Robert Jankowski / 06.03.2020

Wenn ich das hier lese und dazu das Geschwurbel von Heiko “Eichmann” Maas über das Verhältnis zu Erdogan anhöre, dann weiß ich vor allen Dinge Eines: diese SPD könnte sich auch in IS-PD umbennen. Was man dort an Forderungen liest und hört ist ausnahmslos pro islamistisch. Diese Partei hegt und pflegt mit BRD-staatlichen Geldern den Islam in jeder Ecke dieser Erde. Wer die Hintenruntergefallenen in Deutschland aufs Schlimmste mit Hartz4 gängelt, während er millionenfacher islamistischer Zuwanderung Tür und Tor öffnet, darf sich nicht wundern, wenn ihn die Deutschen nicht mehr wählen. Aber da die ja sowieso aussterben, spielt das in 20 Jahren sowieso keine Rolle mehr.

E Ekat / 06.03.2020

Solange der Zentralrat sich nicht zu Wort meldet ist es schwer, sich dazu kritisch zu positionieren.

Gabriele Klein / 06.03.2020

@W. Düring. Vielen Dank für Ihren hochinteressanten Kommentar. Muss sagen dass ich aus einigen Leserkommentaren auf Achgut, die ich teils so informativ wie die Artikel selbst finde sehr viel gelernt habe. Ich lebte in dem Irrglauben dass die DDR mit dem Nationalsozialismus besser abgerechnet hätte. So lernte ich das zumindest mal.

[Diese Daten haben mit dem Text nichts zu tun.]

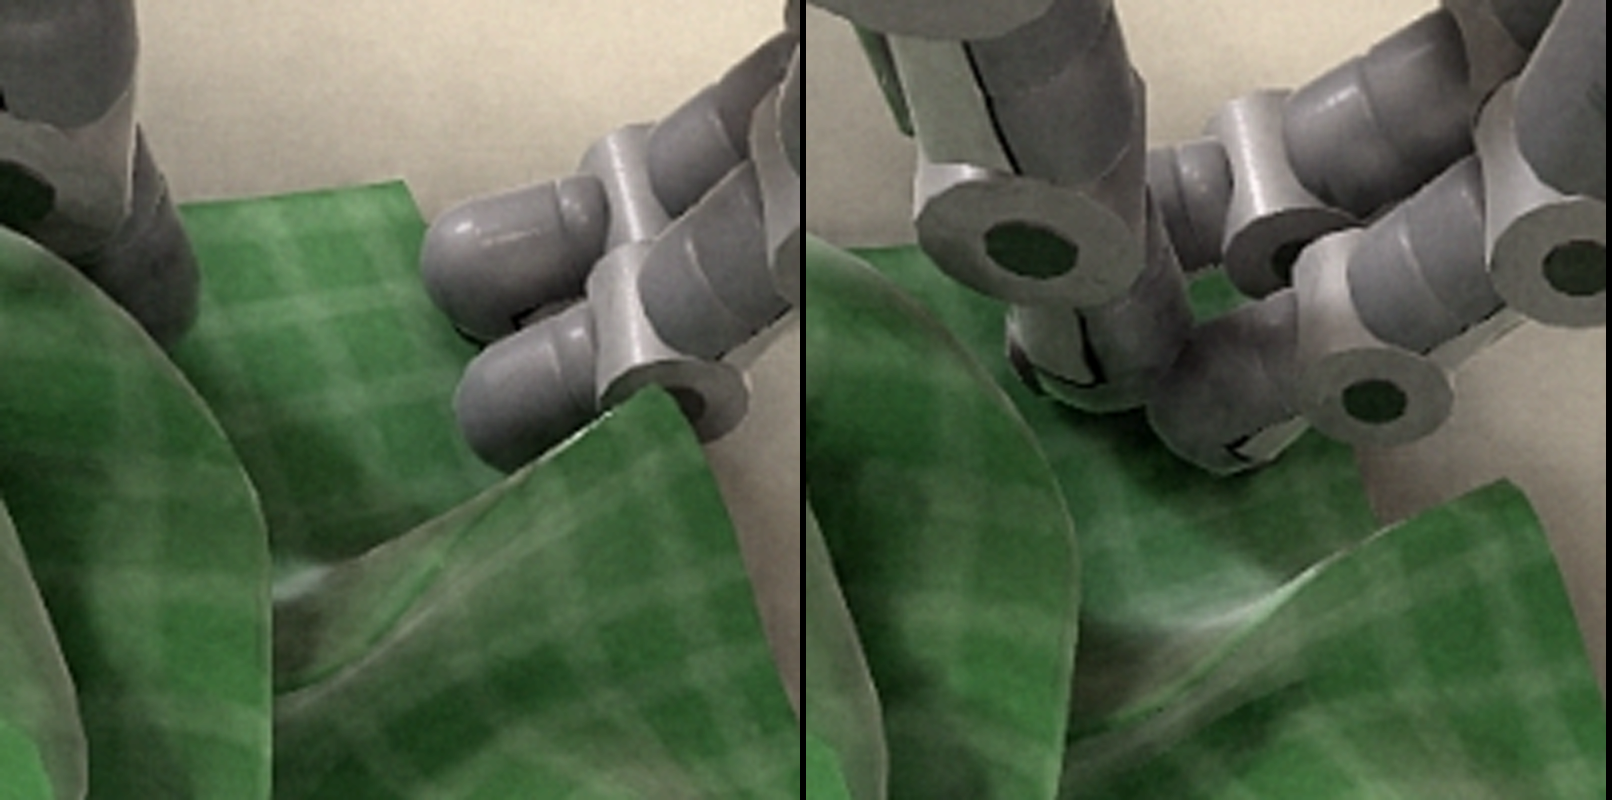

Aber das was Sie da beschreiben ist die genau gleiche nahtlose Kontinuität mit der gestandene Nazis nach dem Kriege weiter auf der Karriereleiter emporkletterten so wie das Herr Klee in seinem Buch zum Thema für die BRD recherchierte.(1) Aber’offensichtlich waren solche Karrieren nicht nur in der BRD sondern auch in der doch so bewußt “anti-faschistischen” DDR an der Tagesordnung (Was für eine Schande für Ost und West.  (1) siehe E. Klee und Was sie taten - Was sie wurden: Ärzte, Juristen und andere Beteiligte am Kranken- oder Judenmord (Die Zeit des Nationalsozialismus)

Martin Müller / 06.03.2020

Bei Heiko Maas keimt in mir schon lange Verdacht, dass er ein verkappter Antisemit ist.